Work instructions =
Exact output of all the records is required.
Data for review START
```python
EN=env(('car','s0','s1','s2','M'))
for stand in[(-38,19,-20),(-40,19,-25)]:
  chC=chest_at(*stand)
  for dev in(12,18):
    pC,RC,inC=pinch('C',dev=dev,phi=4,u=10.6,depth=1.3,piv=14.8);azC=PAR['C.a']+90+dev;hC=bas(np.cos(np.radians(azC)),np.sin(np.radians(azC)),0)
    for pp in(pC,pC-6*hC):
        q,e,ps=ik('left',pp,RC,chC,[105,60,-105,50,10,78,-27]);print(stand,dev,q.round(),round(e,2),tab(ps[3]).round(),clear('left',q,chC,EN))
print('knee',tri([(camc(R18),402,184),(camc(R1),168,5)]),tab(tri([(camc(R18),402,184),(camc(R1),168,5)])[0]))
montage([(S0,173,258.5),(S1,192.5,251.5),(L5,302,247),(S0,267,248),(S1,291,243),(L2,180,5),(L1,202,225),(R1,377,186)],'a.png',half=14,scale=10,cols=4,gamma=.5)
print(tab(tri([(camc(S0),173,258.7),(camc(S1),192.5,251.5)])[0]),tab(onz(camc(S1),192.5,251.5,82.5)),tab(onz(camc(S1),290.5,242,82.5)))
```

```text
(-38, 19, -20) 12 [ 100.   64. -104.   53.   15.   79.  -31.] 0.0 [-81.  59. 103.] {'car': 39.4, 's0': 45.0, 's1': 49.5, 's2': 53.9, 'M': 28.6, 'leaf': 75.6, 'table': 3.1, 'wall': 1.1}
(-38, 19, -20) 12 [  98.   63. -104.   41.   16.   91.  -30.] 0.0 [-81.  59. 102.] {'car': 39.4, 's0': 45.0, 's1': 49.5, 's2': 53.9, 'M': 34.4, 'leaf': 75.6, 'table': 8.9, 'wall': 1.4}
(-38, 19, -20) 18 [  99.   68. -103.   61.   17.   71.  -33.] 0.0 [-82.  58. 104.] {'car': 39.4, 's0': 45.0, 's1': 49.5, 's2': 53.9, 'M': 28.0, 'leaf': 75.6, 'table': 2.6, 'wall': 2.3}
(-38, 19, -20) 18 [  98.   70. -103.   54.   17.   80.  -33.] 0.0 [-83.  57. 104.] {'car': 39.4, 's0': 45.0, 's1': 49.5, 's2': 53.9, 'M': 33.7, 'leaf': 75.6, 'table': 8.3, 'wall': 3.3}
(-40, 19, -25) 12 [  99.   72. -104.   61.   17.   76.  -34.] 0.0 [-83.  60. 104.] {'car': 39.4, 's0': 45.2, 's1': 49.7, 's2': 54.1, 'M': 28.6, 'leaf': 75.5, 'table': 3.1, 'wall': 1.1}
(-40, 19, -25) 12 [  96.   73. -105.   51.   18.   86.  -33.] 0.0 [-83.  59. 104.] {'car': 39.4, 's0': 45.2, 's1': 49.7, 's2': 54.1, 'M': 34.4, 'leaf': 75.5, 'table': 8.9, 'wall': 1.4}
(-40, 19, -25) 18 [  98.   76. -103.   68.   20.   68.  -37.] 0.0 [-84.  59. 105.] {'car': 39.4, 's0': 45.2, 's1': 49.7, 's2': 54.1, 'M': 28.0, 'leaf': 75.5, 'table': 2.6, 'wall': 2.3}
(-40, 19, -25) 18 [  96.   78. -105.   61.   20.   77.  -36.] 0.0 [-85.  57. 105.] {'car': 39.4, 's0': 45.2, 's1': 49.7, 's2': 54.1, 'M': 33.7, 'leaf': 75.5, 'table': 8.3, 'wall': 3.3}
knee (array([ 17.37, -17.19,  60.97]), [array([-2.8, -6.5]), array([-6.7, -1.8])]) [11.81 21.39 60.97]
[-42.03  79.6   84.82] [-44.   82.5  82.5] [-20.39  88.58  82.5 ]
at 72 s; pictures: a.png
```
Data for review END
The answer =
```python
EN=env(('car','s0','s1','s2','M'))
for stand in[(-38,19,-20),(-40,19,-25)]:
  chC=chest_at(*stand)
  for dev in(12,18):
    pC,RC,inC=pinch('C',dev=dev,phi=4,u=10.6,depth=1.3,piv=14.8);azC=PAR['C.a']+90+dev;hC=bas(np.cos(np.radians(azC)),np.sin(np.radians(azC)),0)
    for pp in(pC,pC-6*hC):
        q,e,ps=ik('left',pp,RC,chC,[105,60,-105,50,10,78,-27]);print(stand,dev,q.round(),round(e,2),tab(ps[3]).round(),clear('left',q,chC,EN))
print('knee',tri([(camc(R18),402,184),(camc(R1),168,5)]),tab(tri([(camc(R18),402,184),(camc(R1),168,5)])[0]))
montage([(S0,173,258.5),(S1,192.5,251.5),(L5,302,247),(S0,267,248),(S1,291,243),(L2,180,5),(L1,202,225),(R1,377,186)],'a.png',half=14,scale=10,cols=4,gamma=.5)
print(tab(tri([(camc(S0),173,258.7),(camc(S1),192.5,251.5)])[0]),tab(onz(camc(S1),192.5,251.5,82.5)),tab(onz(camc(S1),290.5,242,82.5)))
```

```text
(-38, 19, -20) 12 [ 100.   64. -104.   53.   15.   79.  -31.] 0.0 [-81.  59. 103.] {'car': 39.4, 's0': 45.0, 's1': 49.5, 's2': 53.9, 'M': 28.6, 'leaf': 75.6, 'table': 3.1, 'wall': 1.1}
(-38, 19, -20) 12 [  98.   63. -104.   41.   16.   91.  -30.] 0.0 [-81.  59. 102.] {'car': 39.4, 's0': 45.0, 's1': 49.5, 's2': 53.9, 'M': 34.4, 'leaf': 75.6, 'table': 8.9, 'wall': 1.4}
(-38, 19, -20) 18 [  99.   68. -103.   61.   17.   71.  -33.] 0.0 [-82.  58. 104.] {'car': 39.4, 's0': 45.0, 's1': 49.5, 's2': 53.9, 'M': 28.0, 'leaf': 75.6, 'table': 2.6, 'wall': 2.3}
(-38, 19, -20) 18 [  98.   70. -103.   54.   17.   80.  -33.] 0.0 [-83.  57. 104.] {'car': 39.4, 's0': 45.0, 's1': 49.5, 's2': 53.9, 'M': 33.7, 'leaf': 75.6, 'table': 8.3, 'wall': 3.3}
(-40, 19, -25) 12 [  99.   72. -104.   61.   17.   76.  -34.] 0.0 [-83.  60. 104.] {'car': 39.4, 's0': 45.2, 's1': 49.7, 's2': 54.1, 'M': 28.6, 'leaf': 75.5, 'table': 3.1, 'wall': 1.1}
(-40, 19, -25) 12 [  96.   73. -105.   51.   18.   86.  -33.] 0.0 [-83.  59. 104.] {'car': 39.4, 's0': 45.2, 's1': 49.7, 's2': 54.1, 'M': 34.4, 'leaf': 75.5, 'table': 8.9, 'wall': 1.4}
(-40, 19, -25) 18 [  98.   76. -103.   68.   20.   68.  -37.] 0.0 [-84.  59. 105.] {'car': 39.4, 's0': 45.2, 's1': 49.7, 's2': 54.1, 'M': 28.0, 'leaf': 75.5, 'table': 2.6, 'wall': 2.3}
(-40, 19, -25) 18 [  96.   78. -105.   61.   20.   77.  -36.] 0.0 [-85.  57. 105.] {'car': 39.4, 's0': 45.2, 's1': 49.7, 's2': 54.1, 'M': 33.7, 'leaf': 75.5, 'table': 8.3, 'wall': 3.3}
knee (array([ 17.37, -17.19,  60.97]), [array([-2.8, -6.5]), array([-6.7, -1.8])]) [11.81 21.39 60.97]
[-42.03  79.6   84.82] [-44.   82.5  82.5] [-20.39  88.58  82.5 ]
at 72 s; pictures: a.png
```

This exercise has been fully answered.